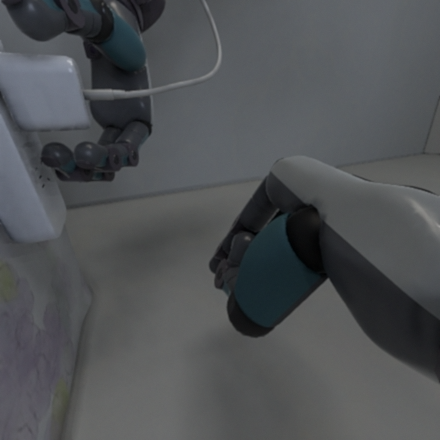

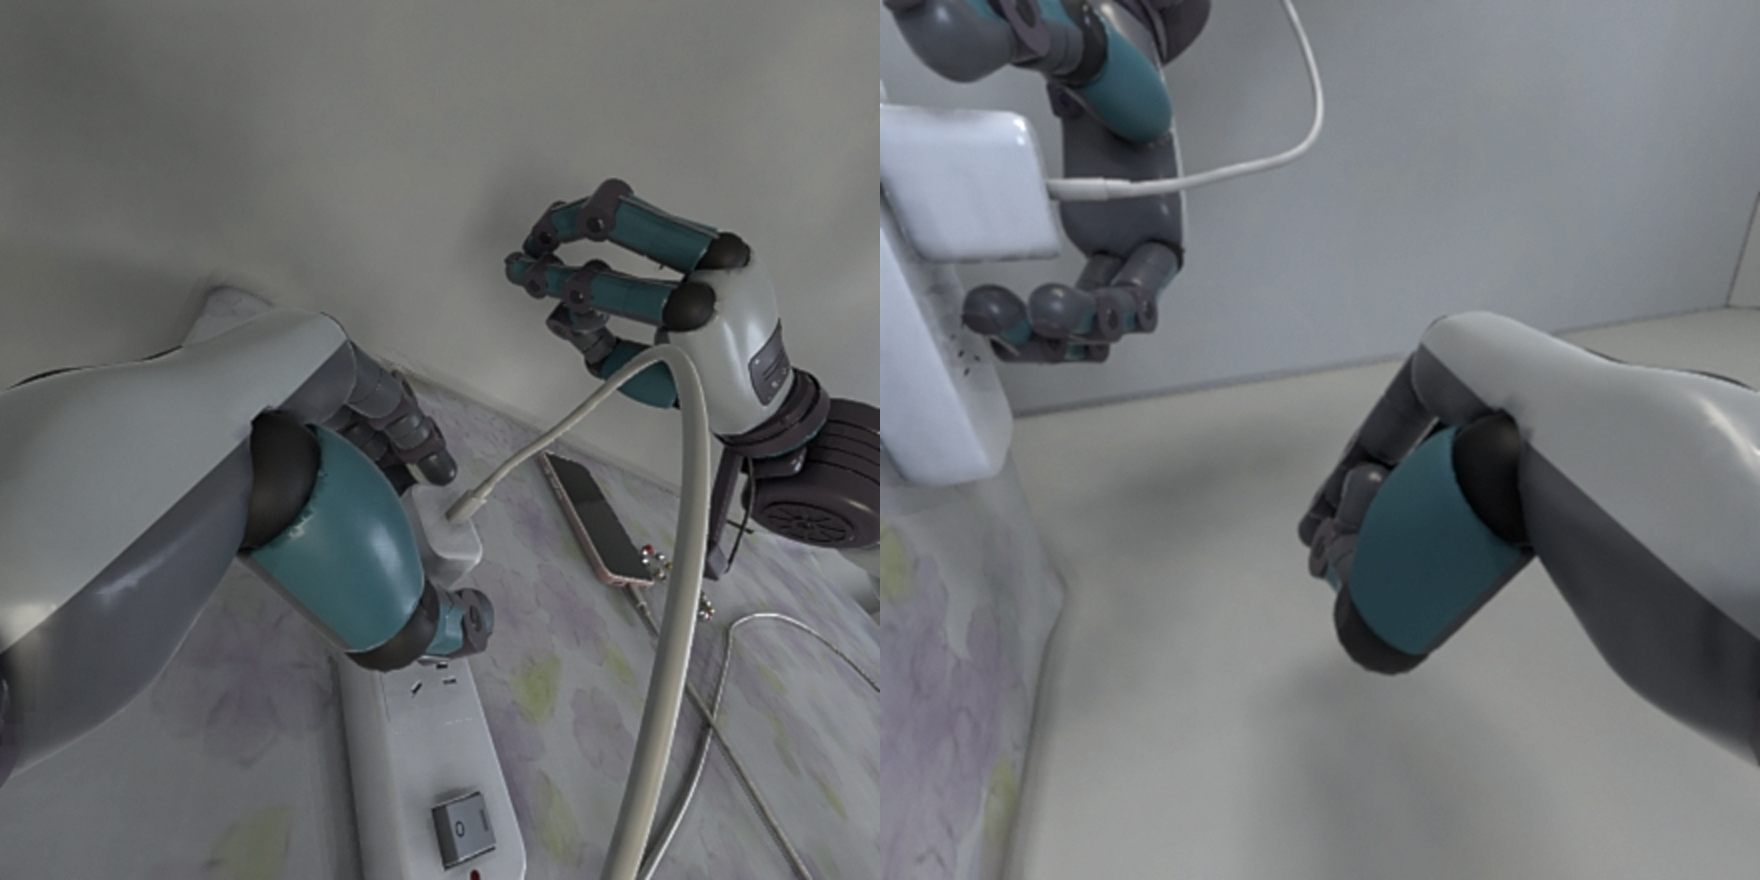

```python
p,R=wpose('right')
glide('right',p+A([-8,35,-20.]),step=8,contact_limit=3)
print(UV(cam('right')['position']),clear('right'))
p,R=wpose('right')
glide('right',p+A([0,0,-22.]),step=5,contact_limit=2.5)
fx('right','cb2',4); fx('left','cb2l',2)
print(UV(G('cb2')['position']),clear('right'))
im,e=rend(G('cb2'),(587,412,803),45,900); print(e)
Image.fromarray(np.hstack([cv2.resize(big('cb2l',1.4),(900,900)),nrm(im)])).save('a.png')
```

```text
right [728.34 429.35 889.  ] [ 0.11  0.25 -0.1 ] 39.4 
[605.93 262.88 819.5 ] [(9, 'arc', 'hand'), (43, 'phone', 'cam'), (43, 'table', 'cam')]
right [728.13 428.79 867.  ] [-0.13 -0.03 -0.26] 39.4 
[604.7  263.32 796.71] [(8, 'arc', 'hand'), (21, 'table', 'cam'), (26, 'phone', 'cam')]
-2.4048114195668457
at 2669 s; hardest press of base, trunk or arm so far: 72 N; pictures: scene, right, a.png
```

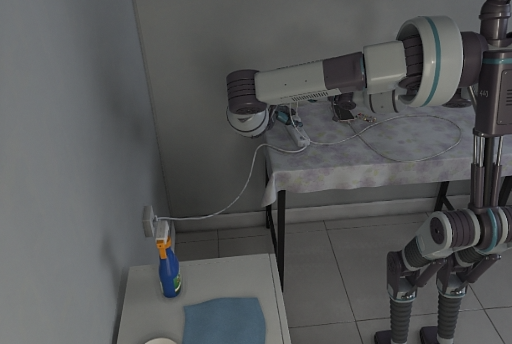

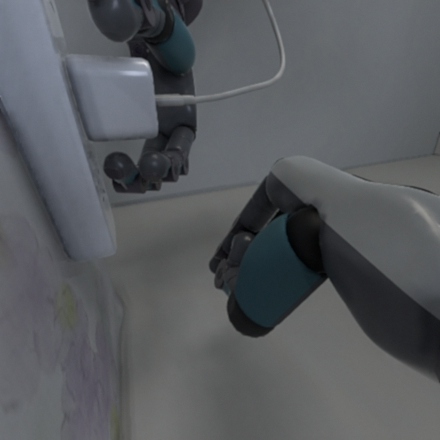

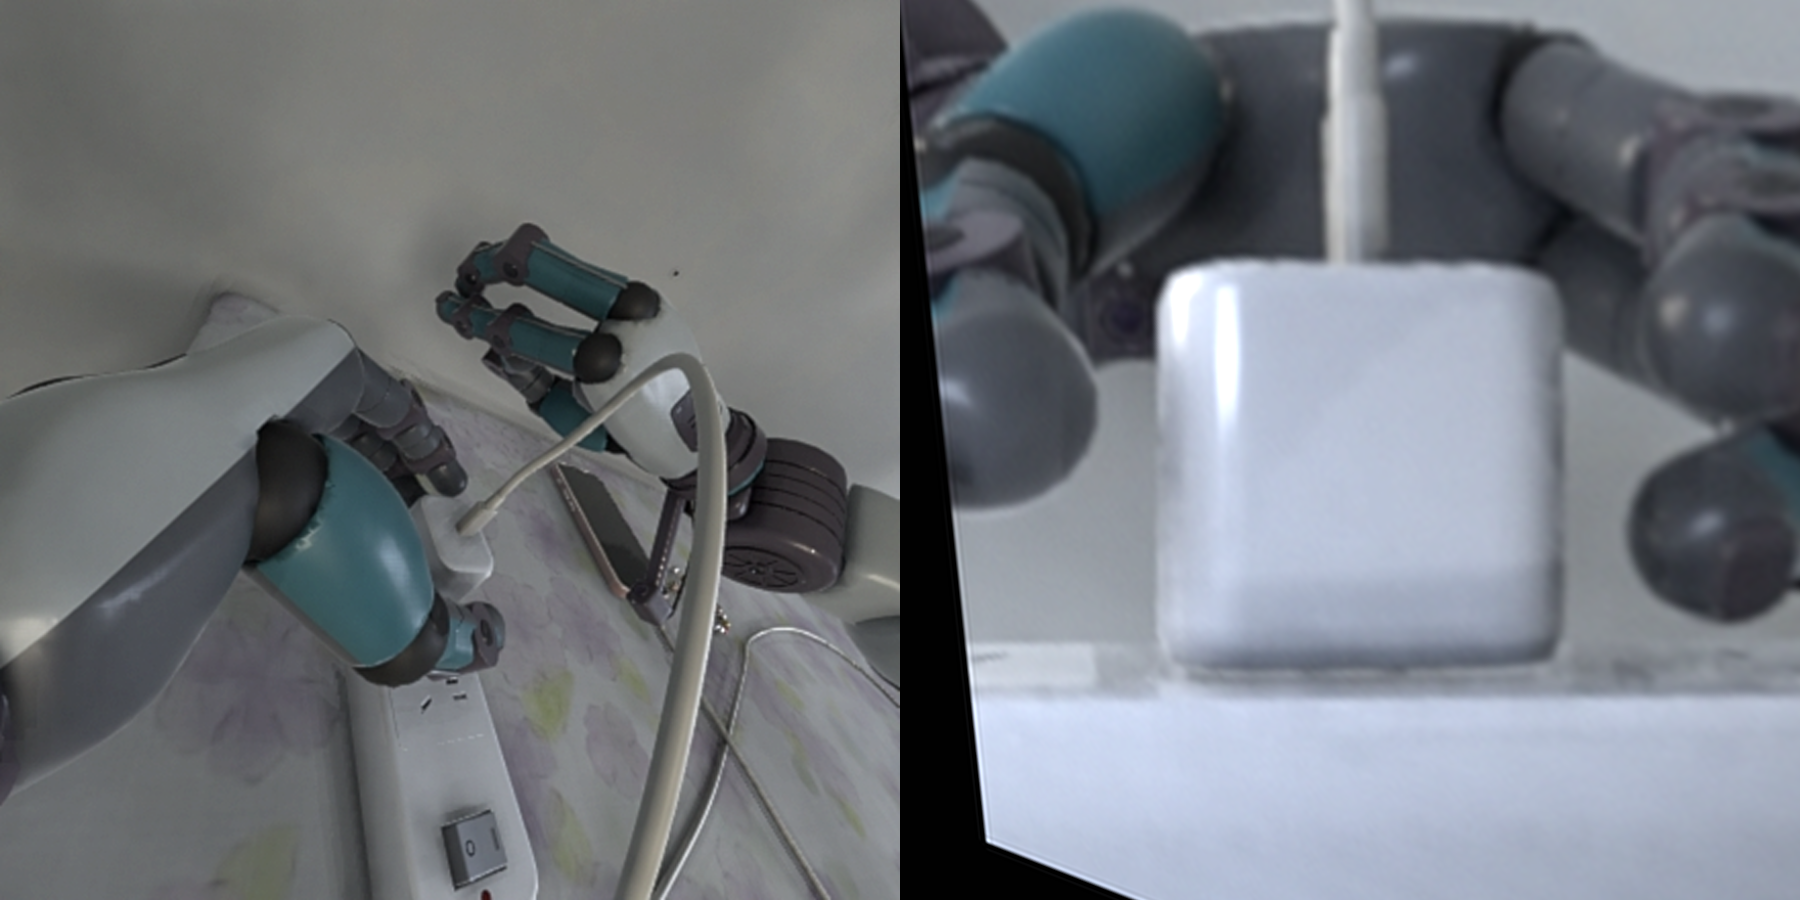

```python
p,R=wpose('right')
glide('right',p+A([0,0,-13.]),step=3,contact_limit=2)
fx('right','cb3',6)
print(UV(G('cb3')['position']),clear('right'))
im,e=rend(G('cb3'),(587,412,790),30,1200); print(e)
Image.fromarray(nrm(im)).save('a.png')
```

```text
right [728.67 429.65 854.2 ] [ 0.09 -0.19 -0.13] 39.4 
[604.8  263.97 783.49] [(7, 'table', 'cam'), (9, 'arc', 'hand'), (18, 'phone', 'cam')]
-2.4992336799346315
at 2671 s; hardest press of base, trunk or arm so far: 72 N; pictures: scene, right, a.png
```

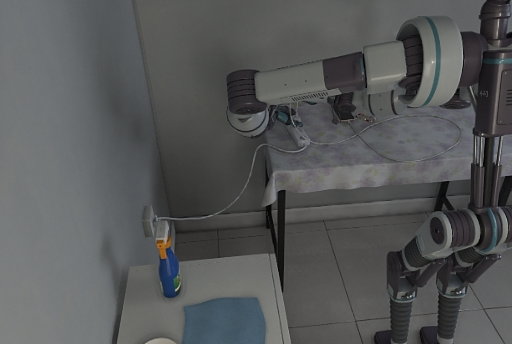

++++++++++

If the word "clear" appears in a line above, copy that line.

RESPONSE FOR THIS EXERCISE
print(UV(cam('right')['position']),clear('right'))
print(UV(G('cb2')['position']),clear('right'))
print(UV(G('cb3')['position']),clear('right'))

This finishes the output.